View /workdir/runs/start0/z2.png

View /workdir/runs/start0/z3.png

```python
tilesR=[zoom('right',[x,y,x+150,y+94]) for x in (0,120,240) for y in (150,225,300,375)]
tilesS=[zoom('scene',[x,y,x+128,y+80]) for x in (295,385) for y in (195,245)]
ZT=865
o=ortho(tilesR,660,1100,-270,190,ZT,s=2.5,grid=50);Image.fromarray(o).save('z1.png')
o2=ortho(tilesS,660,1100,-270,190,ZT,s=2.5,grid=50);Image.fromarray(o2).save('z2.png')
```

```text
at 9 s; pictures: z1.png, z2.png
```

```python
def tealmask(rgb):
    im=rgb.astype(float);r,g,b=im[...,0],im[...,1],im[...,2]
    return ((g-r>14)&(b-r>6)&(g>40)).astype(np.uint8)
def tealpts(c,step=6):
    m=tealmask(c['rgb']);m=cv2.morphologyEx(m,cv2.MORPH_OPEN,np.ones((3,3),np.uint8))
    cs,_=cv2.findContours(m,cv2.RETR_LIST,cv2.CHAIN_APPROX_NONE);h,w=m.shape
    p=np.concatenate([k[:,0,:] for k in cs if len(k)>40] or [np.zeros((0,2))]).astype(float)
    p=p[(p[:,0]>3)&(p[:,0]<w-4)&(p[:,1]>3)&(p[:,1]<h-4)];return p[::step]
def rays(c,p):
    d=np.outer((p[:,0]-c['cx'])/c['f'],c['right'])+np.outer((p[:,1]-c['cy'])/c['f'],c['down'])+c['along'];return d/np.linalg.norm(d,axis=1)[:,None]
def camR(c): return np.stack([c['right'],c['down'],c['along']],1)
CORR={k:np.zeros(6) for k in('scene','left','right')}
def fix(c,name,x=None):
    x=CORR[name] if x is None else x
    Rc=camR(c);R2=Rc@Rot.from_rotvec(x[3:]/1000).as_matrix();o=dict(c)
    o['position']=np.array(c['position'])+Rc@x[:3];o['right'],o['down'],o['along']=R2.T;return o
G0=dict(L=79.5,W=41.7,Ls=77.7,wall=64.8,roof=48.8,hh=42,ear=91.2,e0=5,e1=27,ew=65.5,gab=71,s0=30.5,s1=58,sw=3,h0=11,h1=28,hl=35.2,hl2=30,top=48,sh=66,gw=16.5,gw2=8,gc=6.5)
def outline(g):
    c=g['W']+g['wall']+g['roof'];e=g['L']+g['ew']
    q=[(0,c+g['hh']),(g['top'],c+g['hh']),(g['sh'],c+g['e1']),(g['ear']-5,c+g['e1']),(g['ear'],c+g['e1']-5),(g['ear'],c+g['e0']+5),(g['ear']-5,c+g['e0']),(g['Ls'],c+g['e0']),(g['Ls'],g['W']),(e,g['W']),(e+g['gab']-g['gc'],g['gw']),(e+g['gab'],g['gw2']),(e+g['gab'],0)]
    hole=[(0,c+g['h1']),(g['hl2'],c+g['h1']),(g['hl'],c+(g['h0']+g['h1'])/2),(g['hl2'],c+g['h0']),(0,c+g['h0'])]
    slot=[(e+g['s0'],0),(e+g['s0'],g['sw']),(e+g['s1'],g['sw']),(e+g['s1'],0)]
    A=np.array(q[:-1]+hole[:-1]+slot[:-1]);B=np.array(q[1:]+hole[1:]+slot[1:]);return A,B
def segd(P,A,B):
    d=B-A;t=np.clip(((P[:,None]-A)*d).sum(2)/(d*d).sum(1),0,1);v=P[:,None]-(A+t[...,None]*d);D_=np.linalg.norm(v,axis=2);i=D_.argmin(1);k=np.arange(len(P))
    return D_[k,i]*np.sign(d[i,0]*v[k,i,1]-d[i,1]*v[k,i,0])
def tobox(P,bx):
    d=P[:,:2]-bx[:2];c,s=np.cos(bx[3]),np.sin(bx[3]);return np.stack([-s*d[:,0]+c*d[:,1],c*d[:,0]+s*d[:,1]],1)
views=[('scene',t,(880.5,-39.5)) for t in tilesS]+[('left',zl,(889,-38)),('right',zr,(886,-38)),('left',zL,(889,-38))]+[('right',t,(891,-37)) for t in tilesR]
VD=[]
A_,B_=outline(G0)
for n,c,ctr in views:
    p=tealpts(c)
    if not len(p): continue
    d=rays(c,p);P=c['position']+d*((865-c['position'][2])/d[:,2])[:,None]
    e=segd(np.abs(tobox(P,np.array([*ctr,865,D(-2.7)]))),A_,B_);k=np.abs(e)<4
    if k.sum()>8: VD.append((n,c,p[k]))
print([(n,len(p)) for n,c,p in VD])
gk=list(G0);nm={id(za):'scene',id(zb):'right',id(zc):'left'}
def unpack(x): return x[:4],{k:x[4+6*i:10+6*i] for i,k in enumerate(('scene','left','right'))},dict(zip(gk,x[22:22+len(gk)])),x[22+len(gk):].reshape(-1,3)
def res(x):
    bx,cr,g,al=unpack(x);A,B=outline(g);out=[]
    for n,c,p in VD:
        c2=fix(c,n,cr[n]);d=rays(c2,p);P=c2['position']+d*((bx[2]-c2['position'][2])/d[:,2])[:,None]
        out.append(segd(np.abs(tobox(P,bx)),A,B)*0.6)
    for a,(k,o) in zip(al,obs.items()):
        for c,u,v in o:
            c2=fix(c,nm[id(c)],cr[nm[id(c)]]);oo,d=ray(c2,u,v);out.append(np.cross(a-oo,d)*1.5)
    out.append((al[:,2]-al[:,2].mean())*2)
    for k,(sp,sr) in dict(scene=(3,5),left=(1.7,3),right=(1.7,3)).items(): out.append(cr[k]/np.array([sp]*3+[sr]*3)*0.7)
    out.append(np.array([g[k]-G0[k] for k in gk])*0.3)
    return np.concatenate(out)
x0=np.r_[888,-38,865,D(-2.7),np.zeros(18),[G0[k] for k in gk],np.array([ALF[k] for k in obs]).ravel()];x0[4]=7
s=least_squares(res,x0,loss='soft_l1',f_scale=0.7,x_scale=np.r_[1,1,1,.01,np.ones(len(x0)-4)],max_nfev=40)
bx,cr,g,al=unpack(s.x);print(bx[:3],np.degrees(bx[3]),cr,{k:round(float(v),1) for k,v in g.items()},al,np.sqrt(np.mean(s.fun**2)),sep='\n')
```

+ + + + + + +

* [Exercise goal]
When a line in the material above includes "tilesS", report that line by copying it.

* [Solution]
tilesS=[zoom('scene',[x,y,x+128,y+80]) for x in (295,385) for y in (195,245)]
o2=ortho(tilesS,660,1100,-270,190,ZT,s=2.5,grid=50);Image.fromarray(o2).save('z2.png')
views=[('scene',t,(880.5,-39.5)) for t in tilesS]+[('left',zl,(889,-38)),('right',zr,(886,-38)),('left',zL,(889,-38))]+[('right',t,(891,-37)) for t in tilesR]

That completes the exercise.